The apple, impaled on the arrow, bursts apart as the firecracker Bruno placed in it explodes. "I brought a bunch of apples and kept at it until I got the image of the flight of the arrow and the result of the firecracker. It's an image of the helplessness I feel-the figure can do anything he wants to do."

Taking these pictures—“creating and making something beautiful out of something terrible”—is his therapy. “If I didn’t have art, I don’t know how I would have expressed what was going on,” he says, “and I don’t really know where I’d be.”

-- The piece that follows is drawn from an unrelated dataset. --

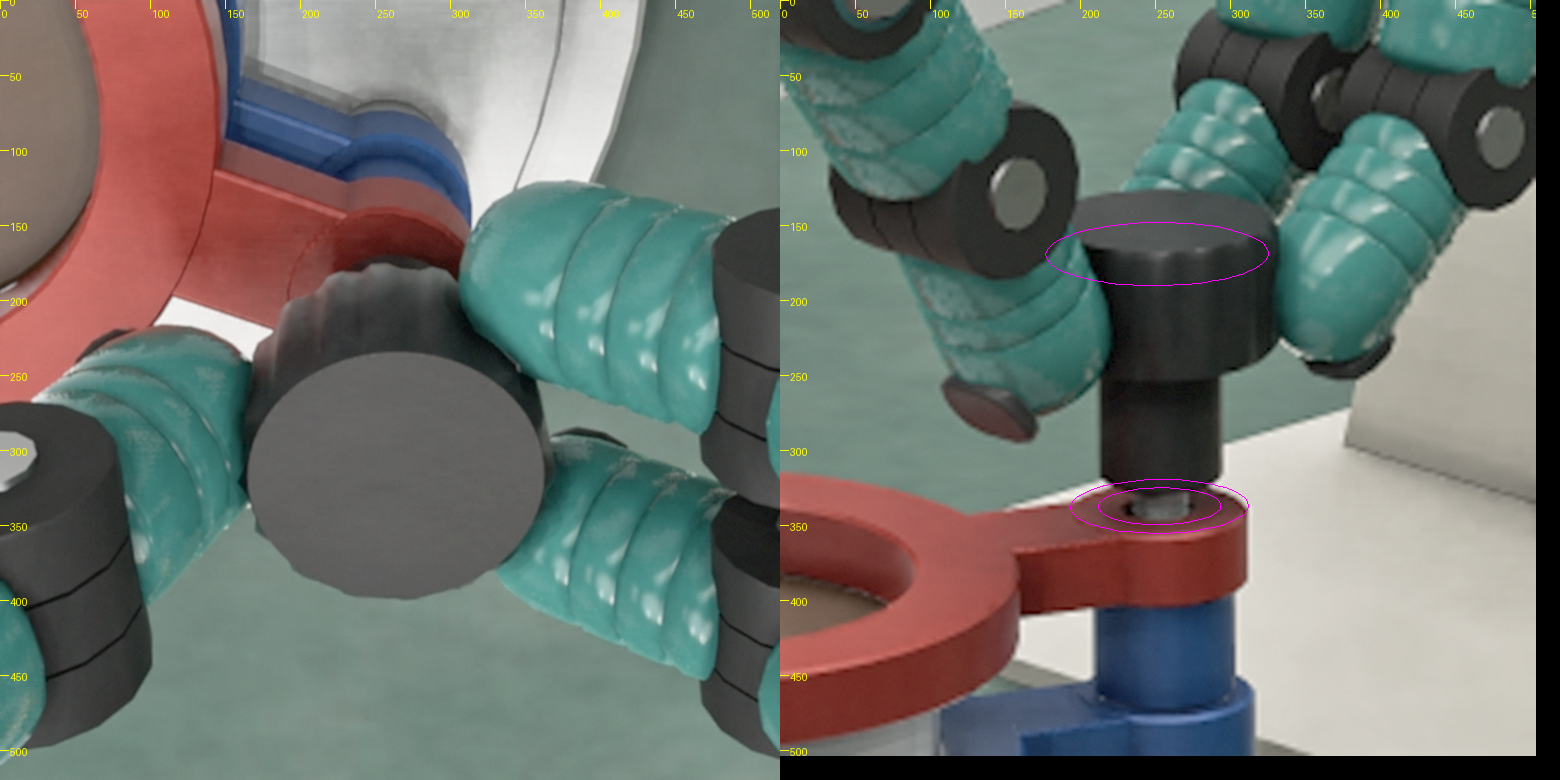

A portfolio of Nicolas Bruno’s images is featured at nicolasbrunophotography.com. Visit the Press section of the site for more information about him, his photographs, photo methods, and exhibits.

Bruno found the wagon wheel and built the rest of the cannon. "I've had this dream so many times it can almost be funny in a way-an exaggerated peril."

What’s in Bruno’s Gear Bag
Nicolas Bruno keeps it simple. Over the years he’s used Nikon DSLRs—a D60, a D600 (lost to a rising tide), and currently a D810—and, primarily, two Nikkor lenses—an 18-55mm f/3.5-5.6G and a 50mm f/1.8D. He always has a tripod, but says the makes and models aren’t worth mentioning. “I buy cheap tripods from thrift stores because I almost always wreck them with salt- and pond-water and sand.”

"This is communication destroyed. I'm trying to portray that in the beginning I found it hard to communicate to people I loved what I was going through. The tide was lower when we started, then suddenly a gush of water came out of nowhere. The sandbar disappeared and the camera went swimming. I salvaged the card, though."